Sylvia used to beg to accompany her; she and the little girl often went with Hester up the valley of the river to some of the nestling farms that were hidden in the more sheltered nooks — for Hester was bidden to drink milk warm from the cow; and to go into the familiar haunts about a farm was one of the few things in which Sylvia seemed to take much pleasure. She would let little Bella toddle about while Hester sate and rested: and she herself would beg to milk the cow destined to give the invalid her draught.
One May evening the three had been out on some such expedition; the country side still looked gray and bare, though the leaves were showing on the willow and blackthorn and sloe, and by the tinkling runnels, making hidden music along the copse side, the pale delicate primrose buds were showing amid their fresh, green, crinkled leaves. The larks had been singing all the afternoon, but were now dropping down into their nests in the pasture fields; the air had just the sharpness in it which goes along with a cloudless evening sky at that time of the year.

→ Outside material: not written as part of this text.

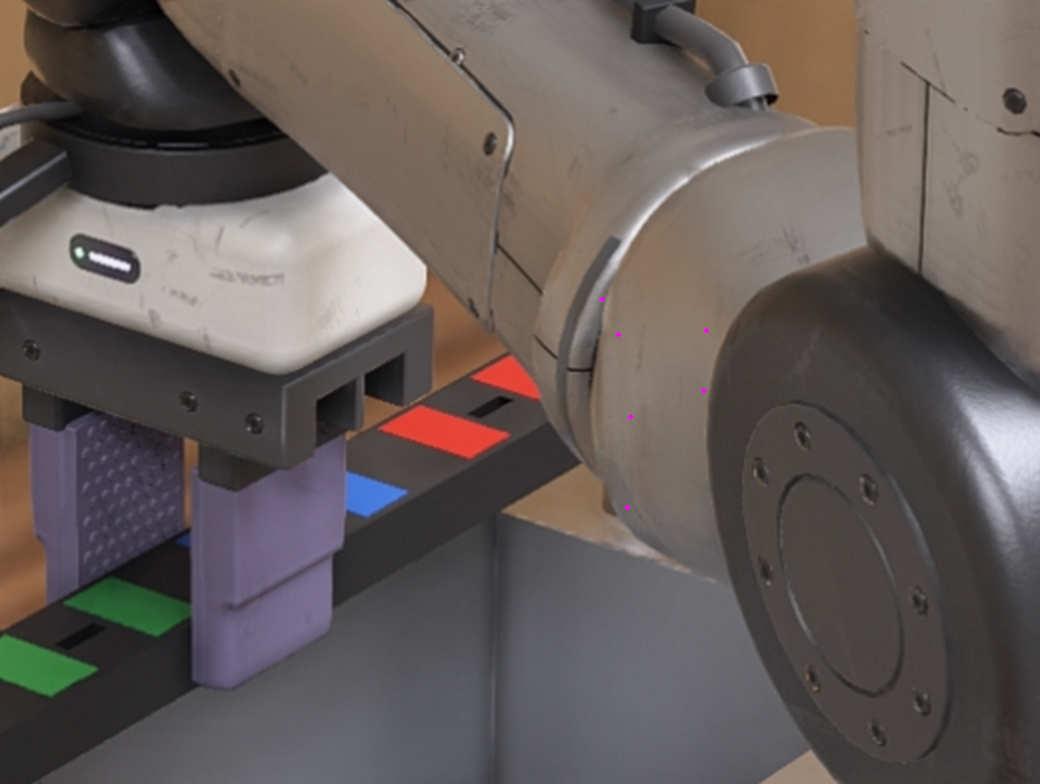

But Hester walked homewards slowly and languidly, speaking no word. Sylvia noticed this at first without venturing to speak, for Hester was one who disliked having her ailments noticed. But after a while Hester stood still in a sort of weary dreamy abstraction; and Sylvia said to her,
‘I’m afeared yo’re sadly tired. Maybe we’ve been too far.’
Hester almost started.
‘No!’ said she, ‘it’s only my headache which is worse to-night. It has been bad all day; but since I came out it has felt just as if there were great guns booming, till I could almost pray ’em to be quiet. I am so weary o’ th’ sound.’
She stepped out quickly towards home after she had said this, as if she wished for neither pity nor comment on what she had said.